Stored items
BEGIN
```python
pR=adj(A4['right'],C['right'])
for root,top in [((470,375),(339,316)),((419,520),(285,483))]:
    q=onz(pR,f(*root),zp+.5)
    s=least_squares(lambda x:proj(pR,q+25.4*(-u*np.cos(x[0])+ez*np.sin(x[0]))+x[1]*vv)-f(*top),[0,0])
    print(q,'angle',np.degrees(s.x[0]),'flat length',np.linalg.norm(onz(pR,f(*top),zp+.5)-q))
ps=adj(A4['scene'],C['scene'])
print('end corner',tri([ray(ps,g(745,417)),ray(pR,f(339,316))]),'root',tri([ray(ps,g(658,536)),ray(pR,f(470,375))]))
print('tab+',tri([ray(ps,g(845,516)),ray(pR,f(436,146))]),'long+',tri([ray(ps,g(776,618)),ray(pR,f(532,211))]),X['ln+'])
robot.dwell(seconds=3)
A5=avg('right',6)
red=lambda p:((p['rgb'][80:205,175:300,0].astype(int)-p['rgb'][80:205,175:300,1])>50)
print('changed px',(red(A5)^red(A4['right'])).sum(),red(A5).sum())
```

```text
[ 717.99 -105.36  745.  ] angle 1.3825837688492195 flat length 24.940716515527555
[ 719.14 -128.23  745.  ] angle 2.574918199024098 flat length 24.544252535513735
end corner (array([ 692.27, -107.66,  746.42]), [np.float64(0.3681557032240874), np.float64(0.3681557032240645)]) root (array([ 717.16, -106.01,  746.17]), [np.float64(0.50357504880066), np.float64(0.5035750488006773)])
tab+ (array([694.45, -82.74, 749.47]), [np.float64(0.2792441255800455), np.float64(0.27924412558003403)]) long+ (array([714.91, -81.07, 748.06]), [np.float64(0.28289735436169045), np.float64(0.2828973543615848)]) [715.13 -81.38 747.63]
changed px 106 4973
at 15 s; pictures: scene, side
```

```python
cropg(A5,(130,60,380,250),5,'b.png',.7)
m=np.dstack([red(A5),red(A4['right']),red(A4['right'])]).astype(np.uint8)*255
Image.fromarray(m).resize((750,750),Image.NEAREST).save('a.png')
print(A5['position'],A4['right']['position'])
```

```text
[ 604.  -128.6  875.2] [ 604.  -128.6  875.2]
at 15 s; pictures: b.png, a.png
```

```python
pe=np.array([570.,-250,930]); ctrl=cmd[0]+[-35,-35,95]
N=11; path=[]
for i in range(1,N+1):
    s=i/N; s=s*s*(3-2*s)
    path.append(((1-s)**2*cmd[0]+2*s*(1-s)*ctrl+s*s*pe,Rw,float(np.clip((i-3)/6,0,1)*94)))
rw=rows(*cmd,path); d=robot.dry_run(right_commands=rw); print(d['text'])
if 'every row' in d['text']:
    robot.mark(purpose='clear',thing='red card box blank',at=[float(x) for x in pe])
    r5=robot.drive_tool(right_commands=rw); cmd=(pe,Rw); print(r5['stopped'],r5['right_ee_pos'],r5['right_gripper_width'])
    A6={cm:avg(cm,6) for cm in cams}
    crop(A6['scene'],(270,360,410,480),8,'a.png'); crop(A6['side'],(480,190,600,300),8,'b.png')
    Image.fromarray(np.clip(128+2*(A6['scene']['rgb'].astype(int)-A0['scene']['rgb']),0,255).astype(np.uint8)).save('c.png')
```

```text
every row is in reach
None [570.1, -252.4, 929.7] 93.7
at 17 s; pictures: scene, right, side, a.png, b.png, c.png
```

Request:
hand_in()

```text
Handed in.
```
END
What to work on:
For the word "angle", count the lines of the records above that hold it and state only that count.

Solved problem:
3